Sin embargo, no seamos de aquellos
que querrían un cielo sobre la tierra. Es justo reconocer que todos hemos
experimentado la pureza, verdad y bondad de Cristo y de su obra entre nosotros por
medio de esa misma Iglesia. En
definitiva, la fe en Cristo es la que sostiene nuestra fe en la Iglesia, y sólo
con esta fe podemos superar la desconfianza, el escepticismo, el distanciamiento
o la crítica malsana.
Así es, creo en la Iglesia porque
creo en Jesús y confío, contra toda desconfianza, que estará en su Iglesia todos los días hasta el fin del mundo
(Mt 28,20), que jamás le retirará su santo Espíritu, y que me hará capaz de buscar
y descubrir los signos (a veces tan ocultos) del buen trigo que crece a pesar
de la cizaña.
Las pequeñas parábolas del granito de mostaza y de la levadura en
la masa hablan del desarrollo del reino de Dios. El granito de mostaza subraya
el aspecto de la pequeñez. Remite al modo de actuar de Dios que quiso aparecer
en el Niño de Belén y mostrarse luego como el pequeño carpintero de Nazaret. Entrar
por los caminos del Señor, asumir su lógica, significa convencerse de que quien
quiera ser grande ha de hacerse el más pequeño para servirlos a todos (Mt 20, 26).

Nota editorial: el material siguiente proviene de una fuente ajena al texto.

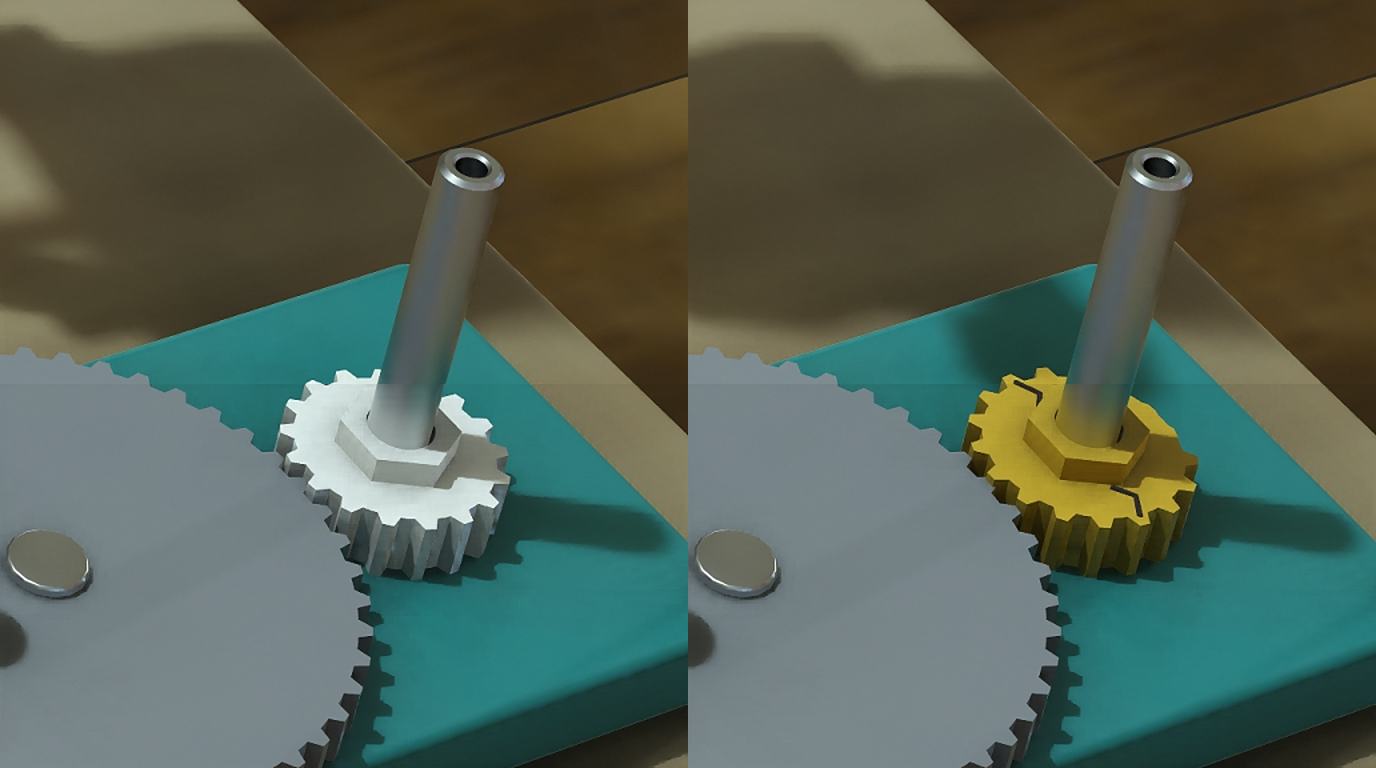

La parábola de la levadura
nos habla asimismo de una realidad que queda escondida,
pero no inactiva. De manera callada y oculta la levadura que una mujer mezcla
con la harina la va fermentando desde dentro. Así actúa Dios moviendo el
interior de las personas. El silencio y la pobreza de medios caracterizan la
presencia modesta de Jesús, el mesías que actúa lejos de las expectativas de
poder y de riqueza. Frente a los poderes del mundo
que se le oponen, Él se sitúa en la falta de poder y desde ahí pone de
manifiesto la verdad y el poder salvador de Dios que triunfa en la debilidad. Nos
enseña, pues, a fiarnos de la fuerza transformadora que tiene el evangelio
proclamado al mundo, a no dejarnos escandalizar por el mal y a procurar siempre
vencerlo a fuerza de bien (Rom 12, 21).